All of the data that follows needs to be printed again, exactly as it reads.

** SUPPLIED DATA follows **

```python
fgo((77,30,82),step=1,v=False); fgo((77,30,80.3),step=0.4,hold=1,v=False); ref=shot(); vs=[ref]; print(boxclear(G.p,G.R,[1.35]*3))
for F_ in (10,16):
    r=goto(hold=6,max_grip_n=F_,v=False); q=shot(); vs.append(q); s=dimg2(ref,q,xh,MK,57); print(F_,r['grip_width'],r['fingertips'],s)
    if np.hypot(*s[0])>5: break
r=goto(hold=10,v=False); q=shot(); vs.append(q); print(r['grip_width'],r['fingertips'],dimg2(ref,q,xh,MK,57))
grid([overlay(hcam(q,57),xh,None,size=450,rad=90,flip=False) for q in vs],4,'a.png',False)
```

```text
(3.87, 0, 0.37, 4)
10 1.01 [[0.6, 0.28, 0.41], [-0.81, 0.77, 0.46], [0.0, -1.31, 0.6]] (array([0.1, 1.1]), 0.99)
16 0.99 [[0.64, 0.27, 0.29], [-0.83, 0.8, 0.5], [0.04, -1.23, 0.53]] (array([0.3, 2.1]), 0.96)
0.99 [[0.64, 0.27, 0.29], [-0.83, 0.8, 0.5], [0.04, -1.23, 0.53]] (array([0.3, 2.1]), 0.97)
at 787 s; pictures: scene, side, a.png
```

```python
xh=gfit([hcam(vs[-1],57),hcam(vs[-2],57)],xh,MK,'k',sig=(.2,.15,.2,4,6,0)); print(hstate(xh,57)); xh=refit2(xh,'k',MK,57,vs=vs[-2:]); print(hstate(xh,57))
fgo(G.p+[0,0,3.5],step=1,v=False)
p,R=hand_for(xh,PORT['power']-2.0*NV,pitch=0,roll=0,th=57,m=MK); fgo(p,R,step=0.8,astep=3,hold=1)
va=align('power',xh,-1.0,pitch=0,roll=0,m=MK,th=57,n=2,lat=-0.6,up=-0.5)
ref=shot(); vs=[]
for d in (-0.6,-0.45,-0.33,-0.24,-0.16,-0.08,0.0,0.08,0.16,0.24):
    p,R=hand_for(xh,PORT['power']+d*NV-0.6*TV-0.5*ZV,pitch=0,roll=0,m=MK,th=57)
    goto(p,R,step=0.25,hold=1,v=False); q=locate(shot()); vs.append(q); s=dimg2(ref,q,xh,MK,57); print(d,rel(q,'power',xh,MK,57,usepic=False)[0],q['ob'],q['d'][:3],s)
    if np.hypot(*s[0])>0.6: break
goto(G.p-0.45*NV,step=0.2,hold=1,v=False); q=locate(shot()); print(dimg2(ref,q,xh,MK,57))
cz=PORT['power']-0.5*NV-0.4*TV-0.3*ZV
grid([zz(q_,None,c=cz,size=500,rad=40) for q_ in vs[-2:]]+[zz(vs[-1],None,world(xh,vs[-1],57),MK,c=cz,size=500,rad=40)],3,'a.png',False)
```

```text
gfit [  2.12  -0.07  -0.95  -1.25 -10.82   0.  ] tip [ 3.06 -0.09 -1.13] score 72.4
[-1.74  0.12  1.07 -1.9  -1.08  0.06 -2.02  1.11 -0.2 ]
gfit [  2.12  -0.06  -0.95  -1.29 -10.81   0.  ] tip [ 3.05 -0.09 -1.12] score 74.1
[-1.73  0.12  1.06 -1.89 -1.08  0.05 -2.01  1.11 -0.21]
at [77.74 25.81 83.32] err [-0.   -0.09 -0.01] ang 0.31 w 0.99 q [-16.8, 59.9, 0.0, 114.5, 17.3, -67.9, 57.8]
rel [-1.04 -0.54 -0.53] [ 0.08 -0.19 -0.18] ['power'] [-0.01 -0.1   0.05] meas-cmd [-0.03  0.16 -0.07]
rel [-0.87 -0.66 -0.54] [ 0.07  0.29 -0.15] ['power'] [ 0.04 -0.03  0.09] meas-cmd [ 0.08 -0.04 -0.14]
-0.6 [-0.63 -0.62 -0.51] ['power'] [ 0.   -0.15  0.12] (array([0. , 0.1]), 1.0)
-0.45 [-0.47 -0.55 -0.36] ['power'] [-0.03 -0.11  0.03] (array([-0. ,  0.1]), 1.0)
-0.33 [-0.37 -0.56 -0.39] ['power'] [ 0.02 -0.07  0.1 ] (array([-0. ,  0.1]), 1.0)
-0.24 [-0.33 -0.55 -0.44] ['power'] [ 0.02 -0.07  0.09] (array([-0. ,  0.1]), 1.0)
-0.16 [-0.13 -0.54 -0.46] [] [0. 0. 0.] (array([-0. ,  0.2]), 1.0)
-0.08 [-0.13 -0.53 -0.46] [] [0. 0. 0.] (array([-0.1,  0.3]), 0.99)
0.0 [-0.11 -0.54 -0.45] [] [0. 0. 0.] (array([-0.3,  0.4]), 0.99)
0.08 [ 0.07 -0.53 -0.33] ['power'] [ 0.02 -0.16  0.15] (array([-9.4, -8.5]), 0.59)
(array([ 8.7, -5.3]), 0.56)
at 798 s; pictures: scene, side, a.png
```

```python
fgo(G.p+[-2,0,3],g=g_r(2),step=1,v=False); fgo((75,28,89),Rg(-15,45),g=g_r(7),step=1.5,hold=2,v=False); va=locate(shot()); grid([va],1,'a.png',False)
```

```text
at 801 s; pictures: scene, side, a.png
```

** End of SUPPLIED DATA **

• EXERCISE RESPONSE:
```python
fgo((77,30,82),step=1,v=False); fgo((77,30,80.3),step=0.4,hold=1,v=False); ref=shot(); vs=[ref]; print(boxclear(G.p,G.R,[1.35]*3))
for F_ in (10,16):
    r=goto(hold=6,max_grip_n=F_,v=False); q=shot(); vs.append(q); s=dimg2(ref,q,xh,MK,57); print(F_,r['grip_width'],r['fingertips'],s)
    if np.hypot(*s[0])>5: break
r=goto(hold=10,v=False); q=shot(); vs.append(q); print(r['grip_width'],r['fingertips'],dimg2(ref,q,xh,MK,57))
grid([overlay(hcam(q,57),xh,None,size=450,rad=90,flip=False) for q in vs],4,'a.png',False)
```

```text
(3.87, 0, 0.37, 4)
10 1.01 [[0.6, 0.28, 0.41], [-0.81, 0.77, 0.46], [0.0, -1.31, 0.6]] (array([0.1, 1.1]), 0.99)
16 0.99 [[0.64, 0.27, 0.29], [-0.83, 0.8, 0.5], [0.04, -1.23, 0.53]] (array([0.3, 2.1]), 0.96)
0.99 [[0.64, 0.27, 0.29], [-0.83, 0.8, 0.5], [0.04, -1.23, 0.53]] (array([0.3, 2.1]), 0.97)
at 787 s; pictures: scene, side, a.png
```

```python
xh=gfit([hcam(vs[-1],57),hcam(vs[-2],57)],xh,MK,'k',sig=(.2,.15,.2,4,6,0)); print(hstate(xh,57)); xh=refit2(xh,'k',MK,57,vs=vs[-2:]); print(hstate(xh,57))
fgo(G.p+[0,0,3.5],step=1,v=False)
p,R=hand_for(xh,PORT['power']-2.0*NV,pitch=0,roll=0,th=57,m=MK); fgo(p,R,step=0.8,astep=3,hold=1)
va=align('power',xh,-1.0,pitch=0,roll=0,m=MK,th=57,n=2,lat=-0.6,up=-0.5)
ref=shot(); vs=[]
for d in (-0.6,-0.45,-0.33,-0.24,-0.16,-0.08,0.0,0.08,0.16,0.24):
    p,R=hand_for(xh,PORT['power']+d*NV-0.6*TV-0.5*ZV,pitch=0,roll=0,m=MK,th=57)
    goto(p,R,step=0.25,hold=1,v=False); q=locate(shot()); vs.append(q); s=dimg2(ref,q,xh,MK,57); print(d,rel(q,'power',xh,MK,57,usepic=False)[0],q['ob'],q['d'][:3],s)
    if np.hypot(*s[0])>0.6: break
goto(G.p-0.45*NV,step=0.2,hold=1,v=False); q=locate(shot()); print(dimg2(ref,q,xh,MK,57))
cz=PORT['power']-0.5*NV-0.4*TV-0.3*ZV
grid([zz(q_,None,c=cz,size=500,rad=40) for q_ in vs[-2:]]+[zz(vs[-1],None,world(xh,vs[-1],57),MK,c=cz,size=500,rad=40)],3,'a.png',False)
```

```text
gfit [  2.12  -0.07  -0.95  -1.25 -10.82   0.  ] tip [ 3.06 -0.09 -1.13] score 72.4
[-1.74  0.12  1.07 -1.9  -1.08  0.06 -2.02  1.11 -0.2 ]
gfit [  2.12  -0.06  -0.95  -1.29 -10.81   0.  ] tip [ 3.05 -0.09 -1.12] score 74.1
[-1.73  0.12  1.06 -1.89 -1.08  0.05 -2.01  1.11 -0.21]
at [77.74 25.81 83.32] err [-0.   -0.09 -0.01] ang 0.31 w 0.99 q [-16.8, 59.9, 0.0, 114.5, 17.3, -67.9, 57.8]
rel [-1.04 -0.54 -0.53] [ 0.08 -0.19 -0.18] ['power'] [-0.01 -0.1   0.05] meas-cmd [-0.03  0.16 -0.07]
rel [-0.87 -0.66 -0.54] [ 0.07  0.29 -0.15] ['power'] [ 0.04 -0.03  0.09] meas-cmd [ 0.08 -0.04 -0.14]
-0.6 [-0.63 -0.62 -0.51] ['power'] [ 0.   -0.15  0.12] (array([0. , 0.1]), 1.0)
-0.45 [-0.47 -0.55 -0.36] ['power'] [-0.03 -0.11  0.03] (array([-0. ,  0.1]), 1.0)
-0.33 [-0.37 -0.56 -0.39] ['power'] [ 0.02 -0.07  0.1 ] (array([-0. ,  0.1]), 1.0)
-0.24 [-0.33 -0.55 -0.44] ['power'] [ 0.02 -0.07  0.09] (array([-0. ,  0.1]), 1.0)
-0.16 [-0.13 -0.54 -0.46] [] [0. 0. 0.] (array([-0. ,  0.2]), 1.0)
-0.08 [-0.13 -0.53 -0.46] [] [0. 0. 0.] (array([-0.1,  0.3]), 0.99)
0.0 [-0.11 -0.54 -0.45] [] [0. 0. 0.] (array([-0.3,  0.4]), 0.99)
0.08 [ 0.07 -0.53 -0.33] ['power'] [ 0.02 -0.16  0.15] (array([-9.4, -8.5]), 0.59)
(array([ 8.7, -5.3]), 0.56)
at 798 s; pictures: scene, side, a.png
```

```python
fgo(G.p+[-2,0,3],g=g_r(2),step=1,v=False); fgo((75,28,89),Rg(-15,45),g=g_r(7),step=1.5,hold=2,v=False); va=locate(shot()); grid([va],1,'a.png',False)
```

```text
at 801 s; pictures: scene, side, a.png
```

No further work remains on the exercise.